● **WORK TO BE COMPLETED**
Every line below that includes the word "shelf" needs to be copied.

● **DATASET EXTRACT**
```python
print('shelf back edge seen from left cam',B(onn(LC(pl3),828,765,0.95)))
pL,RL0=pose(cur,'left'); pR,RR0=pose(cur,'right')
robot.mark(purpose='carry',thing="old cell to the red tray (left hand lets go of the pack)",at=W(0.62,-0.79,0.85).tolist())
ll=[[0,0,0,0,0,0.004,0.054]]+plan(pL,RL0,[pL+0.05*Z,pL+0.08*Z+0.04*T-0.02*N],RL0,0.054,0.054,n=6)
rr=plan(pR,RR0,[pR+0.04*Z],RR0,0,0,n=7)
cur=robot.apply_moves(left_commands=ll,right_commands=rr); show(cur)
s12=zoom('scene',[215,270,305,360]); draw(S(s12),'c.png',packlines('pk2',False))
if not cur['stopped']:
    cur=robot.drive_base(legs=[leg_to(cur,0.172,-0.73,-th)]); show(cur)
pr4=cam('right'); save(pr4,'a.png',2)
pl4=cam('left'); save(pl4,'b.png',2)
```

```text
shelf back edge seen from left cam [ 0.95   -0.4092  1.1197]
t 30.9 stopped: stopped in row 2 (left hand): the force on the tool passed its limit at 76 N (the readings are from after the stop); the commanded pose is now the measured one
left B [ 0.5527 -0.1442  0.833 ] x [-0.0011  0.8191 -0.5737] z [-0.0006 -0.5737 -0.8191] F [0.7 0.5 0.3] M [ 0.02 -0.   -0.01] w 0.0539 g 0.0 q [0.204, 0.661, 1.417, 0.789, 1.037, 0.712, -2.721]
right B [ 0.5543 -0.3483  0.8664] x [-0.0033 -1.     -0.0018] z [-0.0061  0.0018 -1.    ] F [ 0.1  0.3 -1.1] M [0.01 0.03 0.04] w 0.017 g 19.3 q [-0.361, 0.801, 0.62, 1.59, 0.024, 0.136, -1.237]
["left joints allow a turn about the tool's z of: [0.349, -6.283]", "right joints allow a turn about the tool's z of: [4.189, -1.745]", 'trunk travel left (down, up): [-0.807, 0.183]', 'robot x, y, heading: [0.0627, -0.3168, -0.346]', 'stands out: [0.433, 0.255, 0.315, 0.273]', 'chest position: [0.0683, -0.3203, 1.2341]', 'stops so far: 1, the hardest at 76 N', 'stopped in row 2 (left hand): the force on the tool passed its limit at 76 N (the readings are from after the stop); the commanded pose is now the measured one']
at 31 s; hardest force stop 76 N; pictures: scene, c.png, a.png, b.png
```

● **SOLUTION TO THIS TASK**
print('shelf back edge seen from left cam',B(onn(LC(pl3),828,765,0.95)))
shelf back edge seen from left cam [ 0.95   -0.4092  1.1197]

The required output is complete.